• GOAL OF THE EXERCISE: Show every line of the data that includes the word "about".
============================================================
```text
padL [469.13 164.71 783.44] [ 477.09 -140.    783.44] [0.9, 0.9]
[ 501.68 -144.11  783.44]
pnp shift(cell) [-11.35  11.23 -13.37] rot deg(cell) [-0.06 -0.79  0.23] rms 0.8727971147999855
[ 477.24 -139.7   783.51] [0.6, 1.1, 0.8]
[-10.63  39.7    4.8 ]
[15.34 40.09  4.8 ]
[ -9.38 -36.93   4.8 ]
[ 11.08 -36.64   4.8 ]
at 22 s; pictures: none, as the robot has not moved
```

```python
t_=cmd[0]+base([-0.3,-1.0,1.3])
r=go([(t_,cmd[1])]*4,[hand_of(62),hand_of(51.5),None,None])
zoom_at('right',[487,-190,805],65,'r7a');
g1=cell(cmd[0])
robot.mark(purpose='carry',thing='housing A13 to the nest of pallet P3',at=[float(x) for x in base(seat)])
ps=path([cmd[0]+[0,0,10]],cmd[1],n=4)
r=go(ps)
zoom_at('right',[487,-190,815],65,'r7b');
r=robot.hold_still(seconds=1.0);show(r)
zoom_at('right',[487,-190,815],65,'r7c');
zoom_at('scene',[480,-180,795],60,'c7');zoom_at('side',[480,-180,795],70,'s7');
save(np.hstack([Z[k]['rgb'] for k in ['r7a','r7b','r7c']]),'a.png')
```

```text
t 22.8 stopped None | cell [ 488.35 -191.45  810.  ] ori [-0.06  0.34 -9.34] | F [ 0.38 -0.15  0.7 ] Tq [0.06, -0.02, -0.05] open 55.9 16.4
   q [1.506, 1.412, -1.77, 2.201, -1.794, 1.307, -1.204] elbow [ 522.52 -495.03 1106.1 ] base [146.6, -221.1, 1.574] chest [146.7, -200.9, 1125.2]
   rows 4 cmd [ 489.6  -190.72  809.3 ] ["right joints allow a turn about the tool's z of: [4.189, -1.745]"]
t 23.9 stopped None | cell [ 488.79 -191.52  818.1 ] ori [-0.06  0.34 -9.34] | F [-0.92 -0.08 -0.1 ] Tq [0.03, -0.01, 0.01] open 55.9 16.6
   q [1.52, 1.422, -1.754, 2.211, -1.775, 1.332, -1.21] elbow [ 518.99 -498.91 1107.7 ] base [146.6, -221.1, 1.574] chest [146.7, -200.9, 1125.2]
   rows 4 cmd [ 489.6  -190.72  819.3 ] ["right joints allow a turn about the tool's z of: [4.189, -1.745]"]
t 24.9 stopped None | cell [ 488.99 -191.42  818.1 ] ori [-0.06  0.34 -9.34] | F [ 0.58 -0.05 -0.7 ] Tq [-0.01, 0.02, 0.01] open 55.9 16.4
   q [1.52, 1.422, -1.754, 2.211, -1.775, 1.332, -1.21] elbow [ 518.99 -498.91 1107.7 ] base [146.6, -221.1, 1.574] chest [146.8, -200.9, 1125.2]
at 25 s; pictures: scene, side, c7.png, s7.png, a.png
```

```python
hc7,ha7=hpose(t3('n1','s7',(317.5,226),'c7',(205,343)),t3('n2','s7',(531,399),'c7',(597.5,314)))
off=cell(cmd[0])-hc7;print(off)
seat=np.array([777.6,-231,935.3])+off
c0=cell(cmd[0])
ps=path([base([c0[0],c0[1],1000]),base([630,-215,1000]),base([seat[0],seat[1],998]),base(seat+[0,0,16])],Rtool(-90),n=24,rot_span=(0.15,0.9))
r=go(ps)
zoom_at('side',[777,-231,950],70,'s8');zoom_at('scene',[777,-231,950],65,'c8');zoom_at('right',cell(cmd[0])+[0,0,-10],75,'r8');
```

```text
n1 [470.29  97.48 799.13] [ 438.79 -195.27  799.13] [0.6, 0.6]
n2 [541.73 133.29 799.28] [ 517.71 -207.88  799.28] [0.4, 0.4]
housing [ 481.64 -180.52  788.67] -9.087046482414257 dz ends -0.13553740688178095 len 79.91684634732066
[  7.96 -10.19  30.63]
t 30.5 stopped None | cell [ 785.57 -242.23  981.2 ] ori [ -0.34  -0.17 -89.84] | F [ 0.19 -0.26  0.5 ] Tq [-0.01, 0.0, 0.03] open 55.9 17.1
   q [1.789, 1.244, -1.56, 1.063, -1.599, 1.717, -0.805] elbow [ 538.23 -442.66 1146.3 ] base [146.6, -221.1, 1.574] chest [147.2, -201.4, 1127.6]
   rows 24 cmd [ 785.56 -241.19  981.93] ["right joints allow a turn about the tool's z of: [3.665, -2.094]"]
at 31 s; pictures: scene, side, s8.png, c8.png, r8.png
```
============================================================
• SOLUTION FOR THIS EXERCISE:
   rows 4 cmd [ 489.6  -190.72  809.3 ] ["right joints allow a turn about the tool's z of: [4.189, -1.745]"]
   rows 4 cmd [ 489.6  -190.72  819.3 ] ["right joints allow a turn about the tool's z of: [4.189, -1.745]"]
   rows 24 cmd [ 785.56 -241.19  981.93] ["right joints allow a turn about the tool's z of: [3.665, -2.094]"]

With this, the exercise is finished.